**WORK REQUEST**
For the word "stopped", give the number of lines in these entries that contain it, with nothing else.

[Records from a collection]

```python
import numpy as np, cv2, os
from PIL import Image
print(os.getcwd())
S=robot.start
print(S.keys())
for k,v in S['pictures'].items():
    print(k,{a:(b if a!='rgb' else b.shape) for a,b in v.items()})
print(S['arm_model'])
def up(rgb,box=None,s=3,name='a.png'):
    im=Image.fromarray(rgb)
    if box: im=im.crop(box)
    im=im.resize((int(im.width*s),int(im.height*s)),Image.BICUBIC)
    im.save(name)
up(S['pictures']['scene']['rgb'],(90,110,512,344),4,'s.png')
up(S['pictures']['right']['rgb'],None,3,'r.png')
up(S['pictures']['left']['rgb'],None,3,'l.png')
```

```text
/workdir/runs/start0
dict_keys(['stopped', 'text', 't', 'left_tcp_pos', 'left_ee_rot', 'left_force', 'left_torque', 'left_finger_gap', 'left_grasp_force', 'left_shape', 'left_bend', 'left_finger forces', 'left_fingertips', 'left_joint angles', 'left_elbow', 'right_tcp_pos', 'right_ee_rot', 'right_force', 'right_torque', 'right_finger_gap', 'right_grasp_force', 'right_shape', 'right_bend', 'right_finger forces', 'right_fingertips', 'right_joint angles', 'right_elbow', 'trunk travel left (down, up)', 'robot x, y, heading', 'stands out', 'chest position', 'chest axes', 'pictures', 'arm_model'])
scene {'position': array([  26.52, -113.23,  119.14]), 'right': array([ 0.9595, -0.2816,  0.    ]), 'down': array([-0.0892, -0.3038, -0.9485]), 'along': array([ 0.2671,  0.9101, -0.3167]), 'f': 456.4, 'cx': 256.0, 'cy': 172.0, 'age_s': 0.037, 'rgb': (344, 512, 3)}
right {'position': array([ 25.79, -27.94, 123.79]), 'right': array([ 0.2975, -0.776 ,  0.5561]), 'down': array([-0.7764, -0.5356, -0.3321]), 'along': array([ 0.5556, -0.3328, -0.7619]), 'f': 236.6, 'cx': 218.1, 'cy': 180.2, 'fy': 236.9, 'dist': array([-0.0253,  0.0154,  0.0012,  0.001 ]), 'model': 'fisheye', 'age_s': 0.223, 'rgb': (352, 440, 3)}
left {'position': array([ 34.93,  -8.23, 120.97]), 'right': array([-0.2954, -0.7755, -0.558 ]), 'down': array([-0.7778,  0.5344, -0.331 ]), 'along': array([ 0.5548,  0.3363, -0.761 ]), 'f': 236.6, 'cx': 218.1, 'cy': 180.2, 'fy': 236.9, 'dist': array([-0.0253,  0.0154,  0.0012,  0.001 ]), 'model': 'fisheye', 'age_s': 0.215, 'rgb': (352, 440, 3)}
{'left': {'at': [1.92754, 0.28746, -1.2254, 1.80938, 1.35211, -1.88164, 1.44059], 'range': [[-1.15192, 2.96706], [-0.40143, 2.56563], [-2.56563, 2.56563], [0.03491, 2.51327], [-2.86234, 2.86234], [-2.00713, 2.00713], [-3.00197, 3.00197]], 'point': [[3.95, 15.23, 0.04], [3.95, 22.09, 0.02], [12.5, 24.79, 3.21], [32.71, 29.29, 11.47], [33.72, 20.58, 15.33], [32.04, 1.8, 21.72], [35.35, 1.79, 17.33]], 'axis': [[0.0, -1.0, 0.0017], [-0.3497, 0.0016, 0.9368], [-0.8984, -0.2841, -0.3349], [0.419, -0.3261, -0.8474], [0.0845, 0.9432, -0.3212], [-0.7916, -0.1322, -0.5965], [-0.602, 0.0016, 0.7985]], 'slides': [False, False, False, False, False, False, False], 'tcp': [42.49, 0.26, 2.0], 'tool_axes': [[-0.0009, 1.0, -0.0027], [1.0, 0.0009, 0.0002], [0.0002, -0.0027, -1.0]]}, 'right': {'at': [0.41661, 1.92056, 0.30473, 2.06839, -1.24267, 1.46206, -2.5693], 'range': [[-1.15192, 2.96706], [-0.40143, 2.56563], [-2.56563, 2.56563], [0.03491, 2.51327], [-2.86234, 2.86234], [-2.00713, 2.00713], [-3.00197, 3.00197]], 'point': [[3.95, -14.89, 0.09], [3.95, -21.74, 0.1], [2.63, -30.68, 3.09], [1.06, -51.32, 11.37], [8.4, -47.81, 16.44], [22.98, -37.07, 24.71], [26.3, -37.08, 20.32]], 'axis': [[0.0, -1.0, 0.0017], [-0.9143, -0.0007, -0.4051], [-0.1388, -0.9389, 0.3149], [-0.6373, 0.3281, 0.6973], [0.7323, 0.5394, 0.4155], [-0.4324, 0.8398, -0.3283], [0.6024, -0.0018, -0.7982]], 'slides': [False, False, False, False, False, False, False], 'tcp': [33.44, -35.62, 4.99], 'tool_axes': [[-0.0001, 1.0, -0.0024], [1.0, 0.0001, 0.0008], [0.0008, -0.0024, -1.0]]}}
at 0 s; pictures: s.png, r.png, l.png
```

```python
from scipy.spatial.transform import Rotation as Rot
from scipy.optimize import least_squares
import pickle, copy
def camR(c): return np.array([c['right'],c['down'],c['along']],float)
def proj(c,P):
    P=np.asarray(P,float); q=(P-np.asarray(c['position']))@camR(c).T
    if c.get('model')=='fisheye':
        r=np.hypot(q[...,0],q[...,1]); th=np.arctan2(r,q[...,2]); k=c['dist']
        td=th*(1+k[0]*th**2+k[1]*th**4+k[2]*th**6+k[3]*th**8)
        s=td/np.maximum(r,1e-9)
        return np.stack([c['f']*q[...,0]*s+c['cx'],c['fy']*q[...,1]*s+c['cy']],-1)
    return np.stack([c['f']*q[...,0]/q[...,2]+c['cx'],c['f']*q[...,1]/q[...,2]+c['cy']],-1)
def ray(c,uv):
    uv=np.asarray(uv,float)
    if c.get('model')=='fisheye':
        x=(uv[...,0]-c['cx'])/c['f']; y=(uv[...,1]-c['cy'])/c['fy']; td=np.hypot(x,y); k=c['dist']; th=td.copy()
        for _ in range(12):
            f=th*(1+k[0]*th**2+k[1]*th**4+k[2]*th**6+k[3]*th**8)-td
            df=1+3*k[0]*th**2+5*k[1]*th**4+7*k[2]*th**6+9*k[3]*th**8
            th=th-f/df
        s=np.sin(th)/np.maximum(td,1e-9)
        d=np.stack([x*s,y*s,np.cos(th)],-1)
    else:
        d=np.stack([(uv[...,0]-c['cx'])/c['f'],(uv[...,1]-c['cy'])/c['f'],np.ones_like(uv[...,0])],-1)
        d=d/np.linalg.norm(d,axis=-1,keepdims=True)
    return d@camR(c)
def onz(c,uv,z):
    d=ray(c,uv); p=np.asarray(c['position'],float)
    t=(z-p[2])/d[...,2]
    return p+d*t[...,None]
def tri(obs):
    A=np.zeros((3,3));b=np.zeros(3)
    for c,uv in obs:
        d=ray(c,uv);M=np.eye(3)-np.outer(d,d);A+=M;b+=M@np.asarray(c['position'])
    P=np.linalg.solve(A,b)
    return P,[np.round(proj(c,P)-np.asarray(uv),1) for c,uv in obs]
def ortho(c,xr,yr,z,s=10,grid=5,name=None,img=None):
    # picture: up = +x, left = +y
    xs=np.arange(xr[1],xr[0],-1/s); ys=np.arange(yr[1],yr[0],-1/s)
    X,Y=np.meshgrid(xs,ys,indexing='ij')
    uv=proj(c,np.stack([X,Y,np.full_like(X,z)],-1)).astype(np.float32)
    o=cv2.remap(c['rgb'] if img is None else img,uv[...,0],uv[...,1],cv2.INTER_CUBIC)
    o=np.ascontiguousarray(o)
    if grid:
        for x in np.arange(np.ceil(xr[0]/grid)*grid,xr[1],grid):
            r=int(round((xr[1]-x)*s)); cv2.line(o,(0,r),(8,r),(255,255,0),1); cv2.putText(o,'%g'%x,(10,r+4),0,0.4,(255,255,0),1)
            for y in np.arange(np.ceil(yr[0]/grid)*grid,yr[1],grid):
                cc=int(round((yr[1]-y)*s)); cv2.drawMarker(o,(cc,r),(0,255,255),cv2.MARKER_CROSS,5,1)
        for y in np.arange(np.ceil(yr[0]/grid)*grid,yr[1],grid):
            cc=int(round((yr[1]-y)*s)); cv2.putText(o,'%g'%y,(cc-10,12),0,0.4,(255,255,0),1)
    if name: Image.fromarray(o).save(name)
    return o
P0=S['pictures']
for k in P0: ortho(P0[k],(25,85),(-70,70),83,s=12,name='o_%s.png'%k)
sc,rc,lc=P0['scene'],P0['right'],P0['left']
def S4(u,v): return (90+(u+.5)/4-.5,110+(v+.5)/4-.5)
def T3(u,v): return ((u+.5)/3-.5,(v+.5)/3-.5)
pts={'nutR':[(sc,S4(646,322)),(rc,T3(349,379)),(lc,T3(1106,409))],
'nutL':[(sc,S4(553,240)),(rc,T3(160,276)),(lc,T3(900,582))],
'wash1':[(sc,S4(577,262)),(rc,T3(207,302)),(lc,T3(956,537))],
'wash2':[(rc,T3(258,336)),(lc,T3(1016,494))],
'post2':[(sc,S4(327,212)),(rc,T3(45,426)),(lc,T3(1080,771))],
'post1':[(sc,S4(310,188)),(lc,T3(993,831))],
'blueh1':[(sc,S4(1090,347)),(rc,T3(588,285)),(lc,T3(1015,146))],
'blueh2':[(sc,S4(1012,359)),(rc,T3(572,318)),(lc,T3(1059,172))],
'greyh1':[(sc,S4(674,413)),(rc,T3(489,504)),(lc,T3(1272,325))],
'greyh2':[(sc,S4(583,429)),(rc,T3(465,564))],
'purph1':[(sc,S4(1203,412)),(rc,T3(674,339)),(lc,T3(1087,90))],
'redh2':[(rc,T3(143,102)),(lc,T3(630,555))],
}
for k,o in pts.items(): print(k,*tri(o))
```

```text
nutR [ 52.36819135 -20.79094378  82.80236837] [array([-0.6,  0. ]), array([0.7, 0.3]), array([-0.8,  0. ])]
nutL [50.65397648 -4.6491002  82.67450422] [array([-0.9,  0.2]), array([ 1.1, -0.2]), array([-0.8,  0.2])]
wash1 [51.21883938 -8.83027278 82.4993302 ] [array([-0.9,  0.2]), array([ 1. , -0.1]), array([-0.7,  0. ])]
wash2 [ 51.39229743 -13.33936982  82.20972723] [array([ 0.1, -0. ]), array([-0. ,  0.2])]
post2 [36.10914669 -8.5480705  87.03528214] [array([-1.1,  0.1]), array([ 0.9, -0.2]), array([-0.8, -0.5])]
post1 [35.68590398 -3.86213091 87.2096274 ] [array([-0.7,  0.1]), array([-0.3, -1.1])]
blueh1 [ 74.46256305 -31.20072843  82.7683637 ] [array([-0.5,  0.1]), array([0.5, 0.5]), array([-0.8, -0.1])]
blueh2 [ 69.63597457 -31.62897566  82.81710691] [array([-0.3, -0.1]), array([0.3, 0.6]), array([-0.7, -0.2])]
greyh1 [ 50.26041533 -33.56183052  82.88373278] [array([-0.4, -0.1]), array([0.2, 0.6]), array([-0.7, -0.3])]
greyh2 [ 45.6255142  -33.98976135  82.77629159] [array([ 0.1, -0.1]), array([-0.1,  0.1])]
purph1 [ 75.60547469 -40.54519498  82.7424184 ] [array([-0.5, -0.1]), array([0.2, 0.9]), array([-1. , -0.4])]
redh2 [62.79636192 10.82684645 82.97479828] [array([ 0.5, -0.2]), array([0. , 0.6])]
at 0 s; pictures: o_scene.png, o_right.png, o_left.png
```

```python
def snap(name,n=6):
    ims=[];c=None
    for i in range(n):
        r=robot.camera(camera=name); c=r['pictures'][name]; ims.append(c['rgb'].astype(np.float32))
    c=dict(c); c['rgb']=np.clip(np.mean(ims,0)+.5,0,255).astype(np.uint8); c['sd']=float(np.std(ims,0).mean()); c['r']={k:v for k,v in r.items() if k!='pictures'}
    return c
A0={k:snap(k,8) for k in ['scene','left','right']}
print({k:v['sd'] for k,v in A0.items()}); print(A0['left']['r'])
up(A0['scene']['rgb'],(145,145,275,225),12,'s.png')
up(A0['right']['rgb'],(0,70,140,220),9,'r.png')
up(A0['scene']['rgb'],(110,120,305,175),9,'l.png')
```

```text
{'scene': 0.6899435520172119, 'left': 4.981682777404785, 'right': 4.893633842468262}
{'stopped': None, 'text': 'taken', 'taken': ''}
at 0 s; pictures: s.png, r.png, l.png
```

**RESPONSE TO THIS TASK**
2